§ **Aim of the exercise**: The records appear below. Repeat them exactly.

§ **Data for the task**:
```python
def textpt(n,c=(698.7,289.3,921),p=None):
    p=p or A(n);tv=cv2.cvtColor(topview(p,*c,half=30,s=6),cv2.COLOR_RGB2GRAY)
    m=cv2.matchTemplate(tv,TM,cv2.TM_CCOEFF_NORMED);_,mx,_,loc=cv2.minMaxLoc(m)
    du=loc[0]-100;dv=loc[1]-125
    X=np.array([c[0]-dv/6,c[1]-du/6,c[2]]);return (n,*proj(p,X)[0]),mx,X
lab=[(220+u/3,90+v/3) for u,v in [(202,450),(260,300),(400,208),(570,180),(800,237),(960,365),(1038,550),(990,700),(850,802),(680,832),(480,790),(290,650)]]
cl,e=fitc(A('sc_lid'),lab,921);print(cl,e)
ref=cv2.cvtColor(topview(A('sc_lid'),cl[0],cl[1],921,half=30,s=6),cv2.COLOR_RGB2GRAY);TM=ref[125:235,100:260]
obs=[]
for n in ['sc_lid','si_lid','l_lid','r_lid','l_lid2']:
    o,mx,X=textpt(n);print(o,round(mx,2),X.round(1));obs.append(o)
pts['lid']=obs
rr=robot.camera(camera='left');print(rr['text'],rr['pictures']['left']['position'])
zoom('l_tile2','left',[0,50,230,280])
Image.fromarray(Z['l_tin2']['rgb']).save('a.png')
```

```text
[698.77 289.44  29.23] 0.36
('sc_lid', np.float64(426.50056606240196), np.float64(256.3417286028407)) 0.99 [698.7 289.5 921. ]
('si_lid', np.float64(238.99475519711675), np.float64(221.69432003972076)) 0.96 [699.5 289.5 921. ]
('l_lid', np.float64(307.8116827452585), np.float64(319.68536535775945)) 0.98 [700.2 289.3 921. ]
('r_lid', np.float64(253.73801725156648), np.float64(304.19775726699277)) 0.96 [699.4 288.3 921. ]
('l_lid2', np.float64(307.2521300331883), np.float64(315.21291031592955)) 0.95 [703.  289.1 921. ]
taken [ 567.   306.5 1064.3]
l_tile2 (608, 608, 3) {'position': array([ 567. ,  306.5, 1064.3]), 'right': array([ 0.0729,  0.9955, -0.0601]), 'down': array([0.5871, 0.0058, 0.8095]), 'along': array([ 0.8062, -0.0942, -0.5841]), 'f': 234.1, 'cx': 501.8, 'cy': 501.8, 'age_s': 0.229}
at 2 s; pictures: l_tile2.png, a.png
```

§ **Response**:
```python
def textpt(n,c=(698.7,289.3,921),p=None):
    p=p or A(n);tv=cv2.cvtColor(topview(p,*c,half=30,s=6),cv2.COLOR_RGB2GRAY)
    m=cv2.matchTemplate(tv,TM,cv2.TM_CCOEFF_NORMED);_,mx,_,loc=cv2.minMaxLoc(m)
    du=loc[0]-100;dv=loc[1]-125
    X=np.array([c[0]-dv/6,c[1]-du/6,c[2]]);return (n,*proj(p,X)[0]),mx,X
lab=[(220+u/3,90+v/3) for u,v in [(202,450),(260,300),(400,208),(570,180),(800,237),(960,365),(1038,550),(990,700),(850,802),(680,832),(480,790),(290,650)]]
cl,e=fitc(A('sc_lid'),lab,921);print(cl,e)
ref=cv2.cvtColor(topview(A('sc_lid'),cl[0],cl[1],921,half=30,s=6),cv2.COLOR_RGB2GRAY);TM=ref[125:235,100:260]
obs=[]
for n in ['sc_lid','si_lid','l_lid','r_lid','l_lid2']:
    o,mx,X=textpt(n);print(o,round(mx,2),X.round(1));obs.append(o)
pts['lid']=obs
rr=robot.camera(camera='left');print(rr['text'],rr['pictures']['left']['position'])
zoom('l_tile2','left',[0,50,230,280])
Image.fromarray(Z['l_tin2']['rgb']).save('a.png')
```

```text
[698.77 289.44  29.23] 0.36
('sc_lid', np.float64(426.50056606240196), np.float64(256.3417286028407)) 0.99 [698.7 289.5 921. ]
('si_lid', np.float64(238.99475519711675), np.float64(221.69432003972076)) 0.96 [699.5 289.5 921. ]
('l_lid', np.float64(307.8116827452585), np.float64(319.68536535775945)) 0.98 [700.2 289.3 921. ]
('r_lid', np.float64(253.73801725156648), np.float64(304.19775726699277)) 0.96 [699.4 288.3 921. ]
('l_lid2', np.float64(307.2521300331883), np.float64(315.21291031592955)) 0.95 [703.  289.1 921. ]
taken [ 567.   306.5 1064.3]
l_tile2 (608, 608, 3) {'position': array([ 567. ,  306.5, 1064.3]), 'right': array([ 0.0729,  0.9955, -0.0601]), 'down': array([0.5871, 0.0058, 0.8095]), 'along': array([ 0.8062, -0.0942, -0.5841]), 'f': 234.1, 'cx': 501.8, 'cy': 501.8, 'age_s': 0.229}
at 2 s; pictures: l_tile2.png, a.png
```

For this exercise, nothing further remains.